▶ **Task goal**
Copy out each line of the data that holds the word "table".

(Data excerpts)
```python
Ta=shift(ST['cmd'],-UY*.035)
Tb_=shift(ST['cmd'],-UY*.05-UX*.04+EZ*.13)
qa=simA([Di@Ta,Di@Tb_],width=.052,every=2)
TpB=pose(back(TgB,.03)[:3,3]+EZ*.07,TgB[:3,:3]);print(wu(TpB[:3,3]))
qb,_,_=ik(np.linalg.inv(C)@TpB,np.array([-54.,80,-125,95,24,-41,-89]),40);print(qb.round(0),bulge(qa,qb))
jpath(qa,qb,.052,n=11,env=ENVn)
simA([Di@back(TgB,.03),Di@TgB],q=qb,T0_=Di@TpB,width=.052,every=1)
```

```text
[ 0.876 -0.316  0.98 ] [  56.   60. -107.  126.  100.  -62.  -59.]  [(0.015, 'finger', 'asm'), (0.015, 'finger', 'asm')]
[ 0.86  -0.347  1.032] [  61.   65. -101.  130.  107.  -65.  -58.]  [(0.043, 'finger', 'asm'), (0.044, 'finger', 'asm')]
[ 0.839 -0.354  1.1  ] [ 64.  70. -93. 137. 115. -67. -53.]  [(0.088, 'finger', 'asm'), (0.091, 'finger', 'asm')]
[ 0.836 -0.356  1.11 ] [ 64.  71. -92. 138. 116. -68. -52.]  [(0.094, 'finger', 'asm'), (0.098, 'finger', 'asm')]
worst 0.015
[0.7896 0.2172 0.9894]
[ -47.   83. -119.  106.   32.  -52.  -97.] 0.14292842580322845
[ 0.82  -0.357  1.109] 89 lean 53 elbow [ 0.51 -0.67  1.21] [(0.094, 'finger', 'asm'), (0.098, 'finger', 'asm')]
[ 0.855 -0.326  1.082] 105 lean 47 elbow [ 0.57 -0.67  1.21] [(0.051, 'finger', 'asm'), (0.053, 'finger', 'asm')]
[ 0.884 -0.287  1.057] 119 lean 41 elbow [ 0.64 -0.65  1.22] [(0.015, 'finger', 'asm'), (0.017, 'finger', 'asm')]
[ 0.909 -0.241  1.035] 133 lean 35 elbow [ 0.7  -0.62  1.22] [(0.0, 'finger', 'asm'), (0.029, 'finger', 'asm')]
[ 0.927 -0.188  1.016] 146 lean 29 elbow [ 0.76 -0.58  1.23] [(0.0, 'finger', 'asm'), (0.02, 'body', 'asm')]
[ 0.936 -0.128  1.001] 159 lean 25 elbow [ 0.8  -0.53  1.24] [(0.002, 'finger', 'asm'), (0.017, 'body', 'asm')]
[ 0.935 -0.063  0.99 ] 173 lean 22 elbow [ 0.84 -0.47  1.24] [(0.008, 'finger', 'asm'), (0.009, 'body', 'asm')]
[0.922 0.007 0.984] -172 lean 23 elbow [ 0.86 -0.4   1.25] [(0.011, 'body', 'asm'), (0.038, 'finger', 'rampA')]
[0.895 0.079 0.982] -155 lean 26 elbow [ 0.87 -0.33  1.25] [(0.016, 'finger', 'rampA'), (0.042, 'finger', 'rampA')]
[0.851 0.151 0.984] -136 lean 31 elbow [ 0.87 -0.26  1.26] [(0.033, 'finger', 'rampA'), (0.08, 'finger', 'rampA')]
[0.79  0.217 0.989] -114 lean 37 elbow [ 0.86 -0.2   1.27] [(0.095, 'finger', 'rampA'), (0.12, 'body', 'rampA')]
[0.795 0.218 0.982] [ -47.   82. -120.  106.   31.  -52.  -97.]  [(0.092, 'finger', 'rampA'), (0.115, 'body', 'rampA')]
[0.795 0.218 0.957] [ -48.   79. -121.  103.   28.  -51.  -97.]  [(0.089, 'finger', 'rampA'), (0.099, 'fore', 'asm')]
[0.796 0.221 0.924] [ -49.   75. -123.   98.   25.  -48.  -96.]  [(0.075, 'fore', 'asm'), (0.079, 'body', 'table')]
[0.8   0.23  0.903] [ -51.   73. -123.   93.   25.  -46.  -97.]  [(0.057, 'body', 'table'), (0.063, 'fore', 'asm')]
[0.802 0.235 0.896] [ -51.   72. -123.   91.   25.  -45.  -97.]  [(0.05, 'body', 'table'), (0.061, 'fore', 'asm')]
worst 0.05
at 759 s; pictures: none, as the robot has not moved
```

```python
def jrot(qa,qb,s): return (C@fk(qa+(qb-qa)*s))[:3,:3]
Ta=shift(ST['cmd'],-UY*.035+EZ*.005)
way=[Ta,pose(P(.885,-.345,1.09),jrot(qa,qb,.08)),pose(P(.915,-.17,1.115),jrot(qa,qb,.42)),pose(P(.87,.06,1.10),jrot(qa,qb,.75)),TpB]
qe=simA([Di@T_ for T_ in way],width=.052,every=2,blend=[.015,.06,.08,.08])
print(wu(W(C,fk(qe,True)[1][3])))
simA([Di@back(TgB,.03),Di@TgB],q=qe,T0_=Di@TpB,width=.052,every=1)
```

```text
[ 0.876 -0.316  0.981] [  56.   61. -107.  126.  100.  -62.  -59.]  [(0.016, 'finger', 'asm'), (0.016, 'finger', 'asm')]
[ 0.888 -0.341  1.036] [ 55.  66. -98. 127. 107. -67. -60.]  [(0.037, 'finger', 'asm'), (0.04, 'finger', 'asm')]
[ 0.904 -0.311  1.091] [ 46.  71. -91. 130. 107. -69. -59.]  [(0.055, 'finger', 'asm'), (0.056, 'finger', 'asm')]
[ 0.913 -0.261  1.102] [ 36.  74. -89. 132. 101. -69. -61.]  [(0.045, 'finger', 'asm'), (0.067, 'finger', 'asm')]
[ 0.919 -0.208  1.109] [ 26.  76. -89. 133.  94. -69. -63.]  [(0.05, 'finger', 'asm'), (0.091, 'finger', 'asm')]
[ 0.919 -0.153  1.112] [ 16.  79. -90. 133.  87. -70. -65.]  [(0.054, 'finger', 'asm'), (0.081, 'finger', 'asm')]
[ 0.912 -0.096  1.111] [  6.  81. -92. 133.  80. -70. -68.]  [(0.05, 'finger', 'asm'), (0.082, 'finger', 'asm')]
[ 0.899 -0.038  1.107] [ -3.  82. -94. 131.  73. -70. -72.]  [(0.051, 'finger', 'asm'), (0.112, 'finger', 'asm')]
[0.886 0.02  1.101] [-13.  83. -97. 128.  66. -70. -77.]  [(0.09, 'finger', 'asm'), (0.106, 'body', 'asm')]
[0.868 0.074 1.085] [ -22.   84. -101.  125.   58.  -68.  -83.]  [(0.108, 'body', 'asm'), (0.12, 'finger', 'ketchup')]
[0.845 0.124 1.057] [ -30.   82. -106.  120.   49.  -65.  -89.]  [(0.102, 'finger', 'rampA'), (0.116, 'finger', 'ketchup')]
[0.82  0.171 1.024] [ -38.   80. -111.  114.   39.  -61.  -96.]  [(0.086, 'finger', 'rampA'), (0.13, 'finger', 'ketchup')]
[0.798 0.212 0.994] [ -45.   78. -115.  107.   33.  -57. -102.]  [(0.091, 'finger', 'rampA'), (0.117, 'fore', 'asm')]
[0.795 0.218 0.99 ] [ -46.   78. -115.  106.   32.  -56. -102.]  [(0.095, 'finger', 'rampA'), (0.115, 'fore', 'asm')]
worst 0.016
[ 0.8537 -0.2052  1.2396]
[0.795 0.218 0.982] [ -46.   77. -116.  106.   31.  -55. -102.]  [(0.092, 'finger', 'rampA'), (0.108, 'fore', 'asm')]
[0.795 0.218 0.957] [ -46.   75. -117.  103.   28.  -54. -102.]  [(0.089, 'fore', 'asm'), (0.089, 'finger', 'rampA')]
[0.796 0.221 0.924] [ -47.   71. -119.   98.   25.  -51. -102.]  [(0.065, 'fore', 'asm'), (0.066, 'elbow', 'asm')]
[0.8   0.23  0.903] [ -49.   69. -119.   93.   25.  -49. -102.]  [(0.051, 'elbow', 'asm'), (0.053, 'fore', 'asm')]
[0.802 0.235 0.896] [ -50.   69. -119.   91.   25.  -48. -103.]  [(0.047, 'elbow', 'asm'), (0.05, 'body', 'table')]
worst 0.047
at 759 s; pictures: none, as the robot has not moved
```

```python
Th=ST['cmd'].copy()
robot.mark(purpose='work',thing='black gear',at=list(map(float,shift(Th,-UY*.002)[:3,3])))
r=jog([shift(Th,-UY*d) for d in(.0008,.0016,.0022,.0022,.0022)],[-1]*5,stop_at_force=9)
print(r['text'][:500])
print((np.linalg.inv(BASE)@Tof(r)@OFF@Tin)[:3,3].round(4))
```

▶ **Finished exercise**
[0.796 0.221 0.924] [ -49.   75. -123.   98.   25.  -48.  -96.]  [(0.075, 'fore', 'asm'), (0.079, 'body', 'table')]
[0.8   0.23  0.903] [ -51.   73. -123.   93.   25.  -46.  -97.]  [(0.057, 'body', 'table'), (0.063, 'fore', 'asm')]
[0.802 0.235 0.896] [ -51.   72. -123.   91.   25.  -45.  -97.]  [(0.05, 'body', 'table'), (0.061, 'fore', 'asm')]
[0.802 0.235 0.896] [ -50.   69. -119.   91.   25.  -48. -103.]  [(0.047, 'elbow', 'asm'), (0.05, 'body', 'table')]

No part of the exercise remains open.